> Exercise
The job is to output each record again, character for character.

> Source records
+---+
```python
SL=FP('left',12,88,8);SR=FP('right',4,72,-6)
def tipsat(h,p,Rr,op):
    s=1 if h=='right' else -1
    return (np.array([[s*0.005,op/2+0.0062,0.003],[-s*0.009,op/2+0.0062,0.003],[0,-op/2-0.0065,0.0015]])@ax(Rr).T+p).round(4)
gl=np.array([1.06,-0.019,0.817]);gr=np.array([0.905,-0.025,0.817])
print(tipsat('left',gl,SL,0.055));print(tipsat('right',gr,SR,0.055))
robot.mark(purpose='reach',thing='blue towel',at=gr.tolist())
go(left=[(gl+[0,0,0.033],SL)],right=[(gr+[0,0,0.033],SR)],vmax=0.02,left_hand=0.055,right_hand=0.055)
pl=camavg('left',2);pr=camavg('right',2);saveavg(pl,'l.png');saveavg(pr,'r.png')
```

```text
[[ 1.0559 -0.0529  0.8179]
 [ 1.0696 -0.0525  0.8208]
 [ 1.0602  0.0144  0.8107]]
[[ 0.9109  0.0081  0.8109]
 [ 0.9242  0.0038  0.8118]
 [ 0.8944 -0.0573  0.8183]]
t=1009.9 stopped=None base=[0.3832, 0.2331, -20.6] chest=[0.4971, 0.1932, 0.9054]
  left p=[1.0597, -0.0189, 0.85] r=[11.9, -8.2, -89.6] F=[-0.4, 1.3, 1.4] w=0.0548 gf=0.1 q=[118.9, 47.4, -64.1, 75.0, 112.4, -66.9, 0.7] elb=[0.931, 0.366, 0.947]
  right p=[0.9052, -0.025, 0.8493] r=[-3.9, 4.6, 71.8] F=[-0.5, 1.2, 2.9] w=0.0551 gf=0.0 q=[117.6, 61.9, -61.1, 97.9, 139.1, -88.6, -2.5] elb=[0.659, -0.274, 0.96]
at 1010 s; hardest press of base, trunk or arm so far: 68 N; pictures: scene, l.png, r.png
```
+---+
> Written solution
```python
SL=FP('left',12,88,8);SR=FP('right',4,72,-6)
def tipsat(h,p,Rr,op):
    s=1 if h=='right' else -1
    return (np.array([[s*0.005,op/2+0.0062,0.003],[-s*0.009,op/2+0.0062,0.003],[0,-op/2-0.0065,0.0015]])@ax(Rr).T+p).round(4)
gl=np.array([1.06,-0.019,0.817]);gr=np.array([0.905,-0.025,0.817])
print(tipsat('left',gl,SL,0.055));print(tipsat('right',gr,SR,0.055))
robot.mark(purpose='reach',thing='blue towel',at=gr.tolist())
go(left=[(gl+[0,0,0.033],SL)],right=[(gr+[0,0,0.033],SR)],vmax=0.02,left_hand=0.055,right_hand=0.055)
pl=camavg('left',2);pr=camavg('right',2);saveavg(pl,'l.png');saveavg(pr,'r.png')
```

```text
[[ 1.0559 -0.0529  0.8179]
 [ 1.0696 -0.0525  0.8208]
 [ 1.0602  0.0144  0.8107]]
[[ 0.9109  0.0081  0.8109]
 [ 0.9242  0.0038  0.8118]
 [ 0.8944 -0.0573  0.8183]]
t=1009.9 stopped=None base=[0.3832, 0.2331, -20.6] chest=[0.4971, 0.1932, 0.9054]
  left p=[1.0597, -0.0189, 0.85] r=[11.9, -8.2, -89.6] F=[-0.4, 1.3, 1.4] w=0.0548 gf=0.1 q=[118.9, 47.4, -64.1, 75.0, 112.4, -66.9, 0.7] elb=[0.931, 0.366, 0.947]
  right p=[0.9052, -0.025, 0.8493] r=[-3.9, 4.6, 71.8] F=[-0.5, 1.2, 2.9] w=0.0551 gf=0.0 q=[117.6, 61.9, -61.1, 97.9, 139.1, -88.6, -2.5] elb=[0.659, -0.274, 0.96]
at 1010 s; hardest press of base, trunk or arm so far: 68 N; pictures: scene, l.png, r.png
```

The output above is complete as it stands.